Еще долгое время Гударбак избегал резких движений. Его очень мятый, очень грязный плащ следовало бы тщательно вычистить, а раны на руках безотлагательно зализать, но он опасался, что его заметят, и не шевелился. Он дышал мелко, чтобы грудная клетка не выдавалась вперед и не привлекла внимание какого-нибудь детектива.
Ничего страшного пока не происходило.
Вокзал казался пустым.
Гуманитарные сотрудники вернулись в свой пункт, где некогда размещалось отделение банка или газетный киоск. Они повесили оружие на стену, позади себя, и теперь выглядели довольно беспечными. Дверь осталась открытой, и было видно, как они без дела сидят за столом, склонившись над банками с пивом.
Никакой конкретной гадости пока не намечалось.
По соседнему перрону расхаживали три омерзительно грязных голубя.
Вдруг тишину вокзала нарушило объявление из громкоговорителей.
— В обменный пункт просят пройти чревовещателя, — произнес голос с хмурой интонацией. — В обменный пункт просят срочно пройти чревовещателя.
Объявление отразилось эхом под стеклянной крышей вокзала и затихло.
— В обменный пункт просят срочно пройти чревовещателя, — повторил голос.
Гударбак соответствовал запросу.
Он соответствовал запросу и почуял западню. Хотят, чтобы я угодил в их ловушку, — подумал он. Гуманитарные сотрудники дремали над пивом, и, казалось, их совсем не заботило то, о чем распинался громкоговоритель, но если на вокзале и было что-то, похожее на обменный пункт, то его занимали именно они. Не нужно иметь дар предвидения, чтобы представить, как они отреагируют, если Антар Гударбак придет к ним и заявит о своем чревовещании.

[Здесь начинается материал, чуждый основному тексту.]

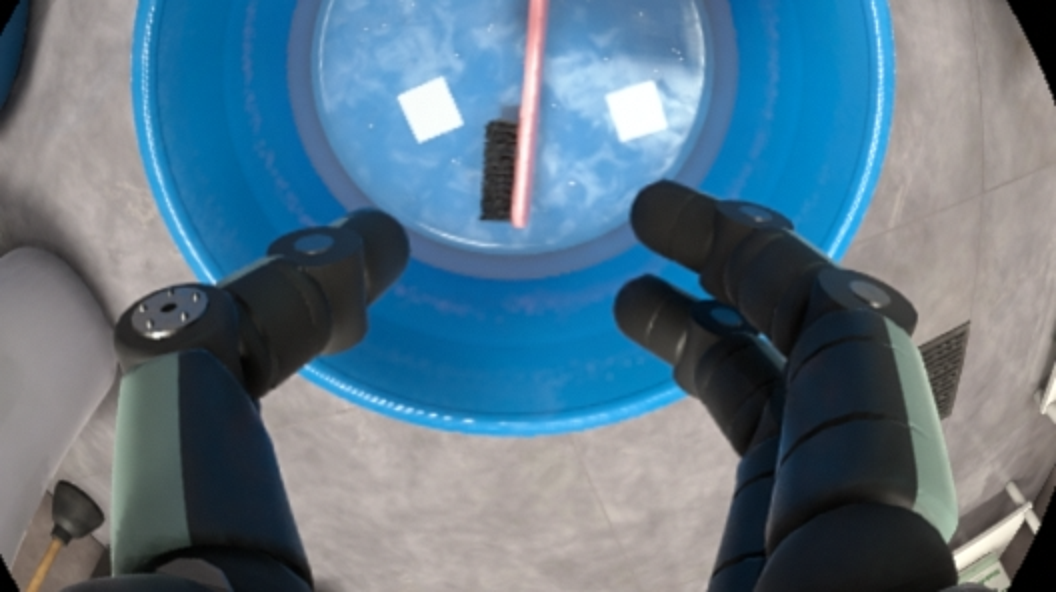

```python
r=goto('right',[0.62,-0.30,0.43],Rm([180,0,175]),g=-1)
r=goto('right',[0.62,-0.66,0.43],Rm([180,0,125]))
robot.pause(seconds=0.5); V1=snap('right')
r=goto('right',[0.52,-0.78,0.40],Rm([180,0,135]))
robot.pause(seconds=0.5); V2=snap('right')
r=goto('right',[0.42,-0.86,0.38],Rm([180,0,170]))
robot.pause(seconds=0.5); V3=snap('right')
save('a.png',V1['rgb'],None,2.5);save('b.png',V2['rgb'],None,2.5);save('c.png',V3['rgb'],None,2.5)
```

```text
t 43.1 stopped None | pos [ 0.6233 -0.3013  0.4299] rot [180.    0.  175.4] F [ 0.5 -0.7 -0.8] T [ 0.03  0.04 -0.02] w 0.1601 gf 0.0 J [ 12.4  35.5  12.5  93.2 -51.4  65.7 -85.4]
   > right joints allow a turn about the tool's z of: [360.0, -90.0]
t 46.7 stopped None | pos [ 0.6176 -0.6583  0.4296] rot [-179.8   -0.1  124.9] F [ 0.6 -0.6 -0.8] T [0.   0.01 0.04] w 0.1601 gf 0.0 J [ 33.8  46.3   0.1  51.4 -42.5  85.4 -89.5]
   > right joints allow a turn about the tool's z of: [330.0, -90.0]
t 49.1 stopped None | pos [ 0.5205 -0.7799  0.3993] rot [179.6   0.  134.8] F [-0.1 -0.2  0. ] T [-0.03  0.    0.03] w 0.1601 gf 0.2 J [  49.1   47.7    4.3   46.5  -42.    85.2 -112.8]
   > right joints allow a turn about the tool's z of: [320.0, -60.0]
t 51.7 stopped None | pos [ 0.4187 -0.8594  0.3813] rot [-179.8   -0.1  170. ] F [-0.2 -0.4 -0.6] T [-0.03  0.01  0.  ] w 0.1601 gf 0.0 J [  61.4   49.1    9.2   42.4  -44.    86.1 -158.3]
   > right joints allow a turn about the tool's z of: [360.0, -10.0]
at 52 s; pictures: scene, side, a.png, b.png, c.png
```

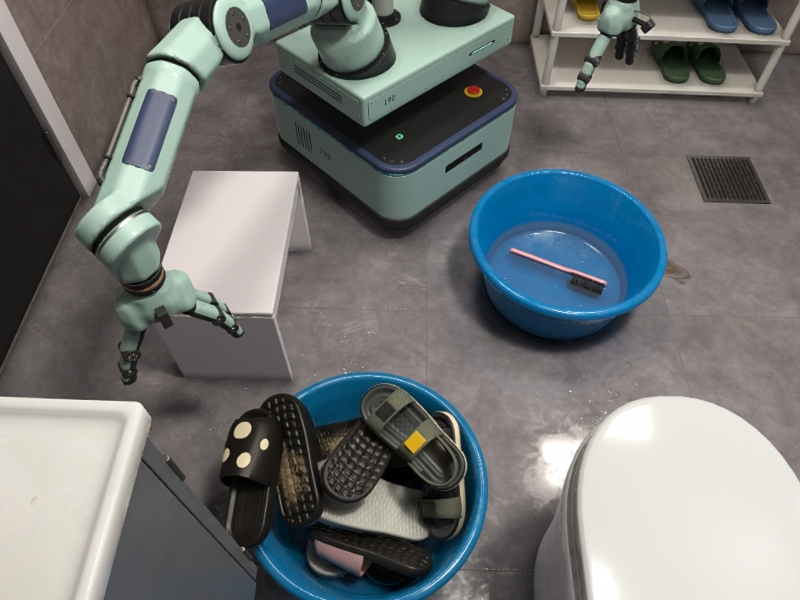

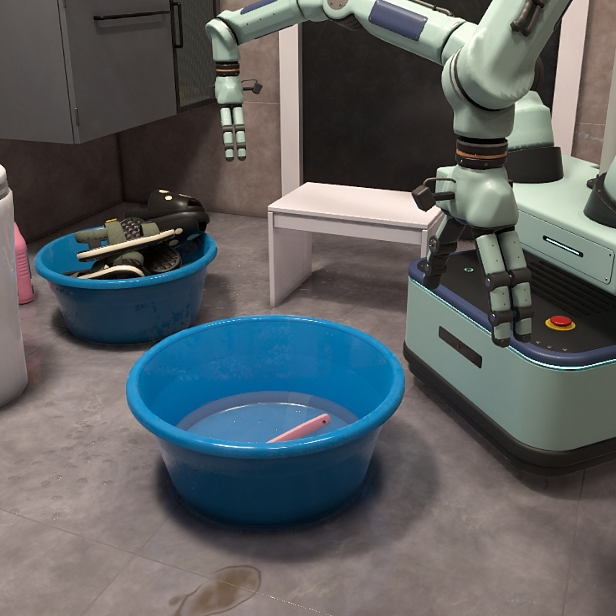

Объявление прозвучало четыре раза.
Гударбак стоял смирно.
Он следил за тем, чтобы даже отбрасываемая им тень не выдала его присутствия.

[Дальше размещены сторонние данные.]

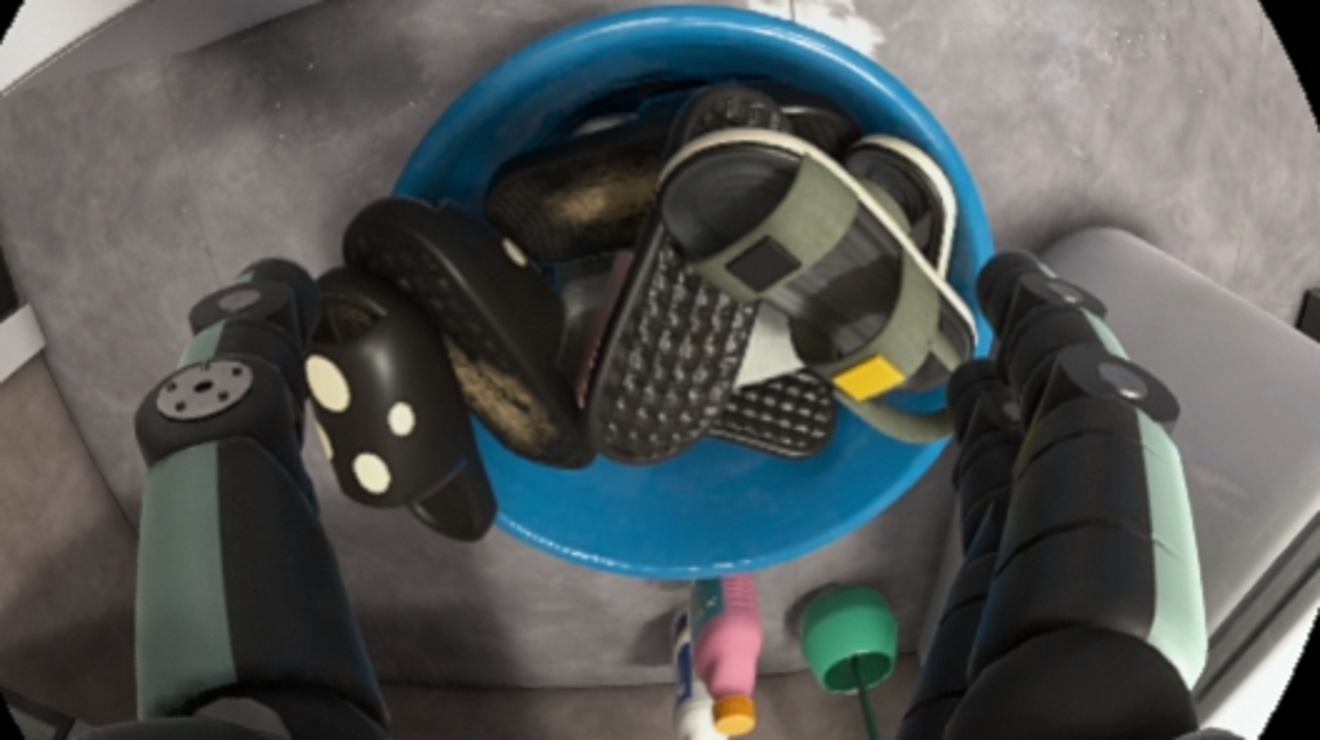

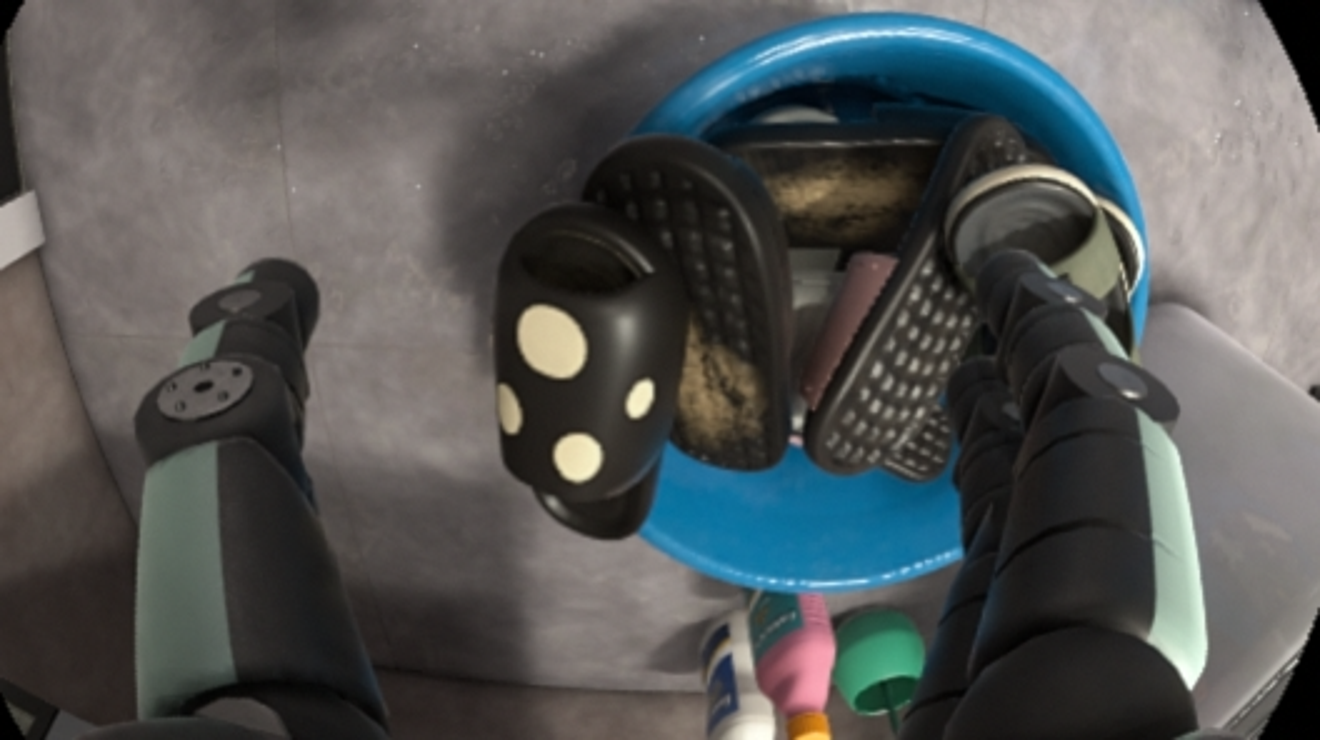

Издали неспециалист мог бы легко принять его за съежившуюся мумию, труп сожженного заживо или, на худой конец, за пятно блевотины.
Он упрямо не отзывался на объявление.
— Никто не выманит меня отсюда, — думал он. — Пусть попробуют чревовещать сами, без меня. Я к этим сукам не нанимался.

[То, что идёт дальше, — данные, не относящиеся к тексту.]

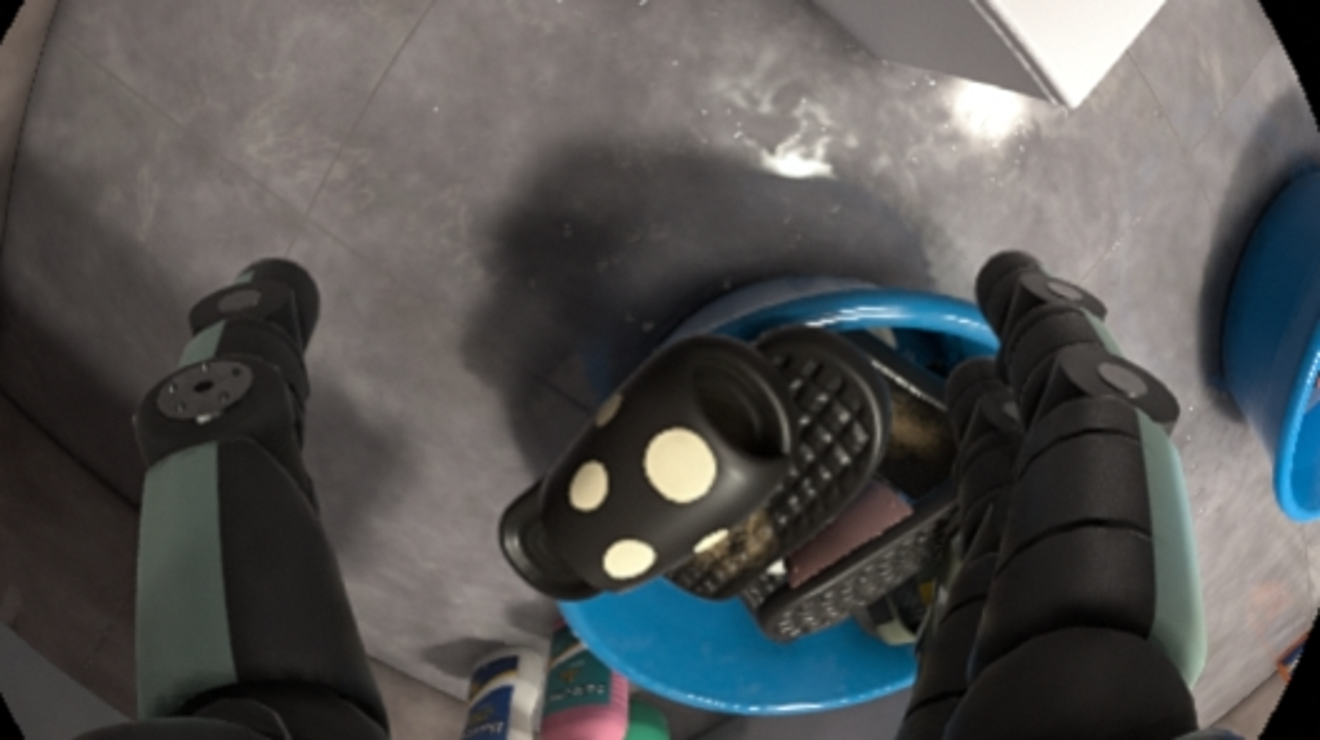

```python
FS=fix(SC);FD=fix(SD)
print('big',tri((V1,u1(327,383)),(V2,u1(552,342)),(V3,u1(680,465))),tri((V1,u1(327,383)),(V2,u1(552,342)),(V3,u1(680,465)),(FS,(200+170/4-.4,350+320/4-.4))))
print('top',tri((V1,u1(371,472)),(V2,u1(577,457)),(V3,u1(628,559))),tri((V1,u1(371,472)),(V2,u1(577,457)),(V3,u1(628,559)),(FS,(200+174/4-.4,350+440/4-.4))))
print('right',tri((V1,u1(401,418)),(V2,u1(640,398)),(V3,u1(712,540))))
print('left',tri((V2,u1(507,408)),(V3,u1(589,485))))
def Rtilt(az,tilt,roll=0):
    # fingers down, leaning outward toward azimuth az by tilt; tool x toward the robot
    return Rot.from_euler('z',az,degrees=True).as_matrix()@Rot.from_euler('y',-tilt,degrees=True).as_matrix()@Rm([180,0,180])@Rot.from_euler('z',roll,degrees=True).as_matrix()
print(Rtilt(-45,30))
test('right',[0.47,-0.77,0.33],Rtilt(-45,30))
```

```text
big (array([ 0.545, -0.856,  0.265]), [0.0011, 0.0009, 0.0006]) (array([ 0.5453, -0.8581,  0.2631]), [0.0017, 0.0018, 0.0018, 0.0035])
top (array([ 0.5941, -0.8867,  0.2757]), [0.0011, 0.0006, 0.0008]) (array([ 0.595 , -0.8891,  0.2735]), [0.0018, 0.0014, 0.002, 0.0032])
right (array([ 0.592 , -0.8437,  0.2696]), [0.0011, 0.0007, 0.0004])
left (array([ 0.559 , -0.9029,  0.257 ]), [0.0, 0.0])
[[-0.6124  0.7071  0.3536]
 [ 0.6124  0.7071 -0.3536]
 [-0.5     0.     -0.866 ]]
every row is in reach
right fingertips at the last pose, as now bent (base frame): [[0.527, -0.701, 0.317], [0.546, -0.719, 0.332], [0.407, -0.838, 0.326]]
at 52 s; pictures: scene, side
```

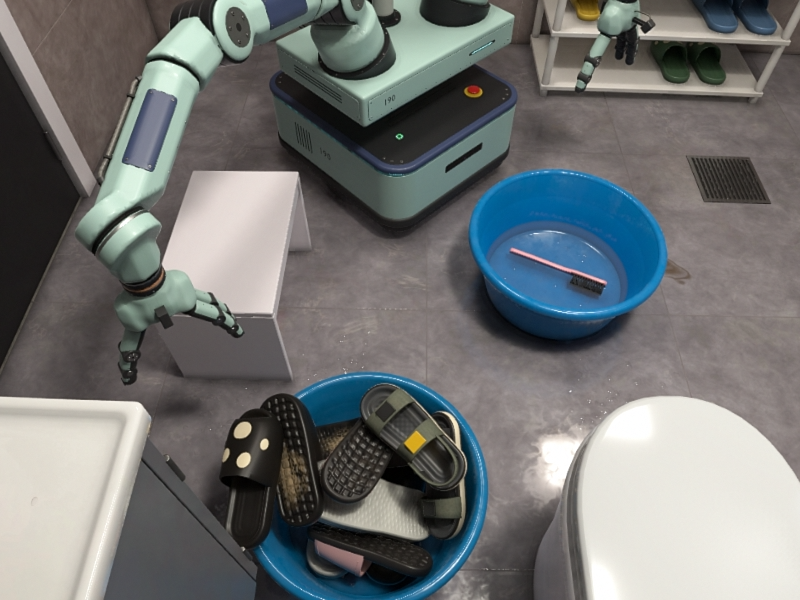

— Присутствие чревовещателя абсолютно необходимо в бывшем вокзальном отделении банка, — вновь объявили по громкоговорителю. — Вопрос жизни и смерти.
— Какой еще смерти? — подумал Гударбак. — Жизни кого?
Он был по-прежнему уверен, что запрос делается с целью заманить его в ловушку, и все же подумал о помощи, которую мог бы оказать, и ему стало неловко от своего бездействия.
— Как знать, нет ли в этом толики правды, — говорил себе он. — Как знать, не окажусь ли я полезным хоть раз в жизни. А вдруг кто-то будет страдать, оттого что я не вмешаюсь. Кто-то, чьи страдания я мог бы облегчить без труда, лишь своим утробным урчанием.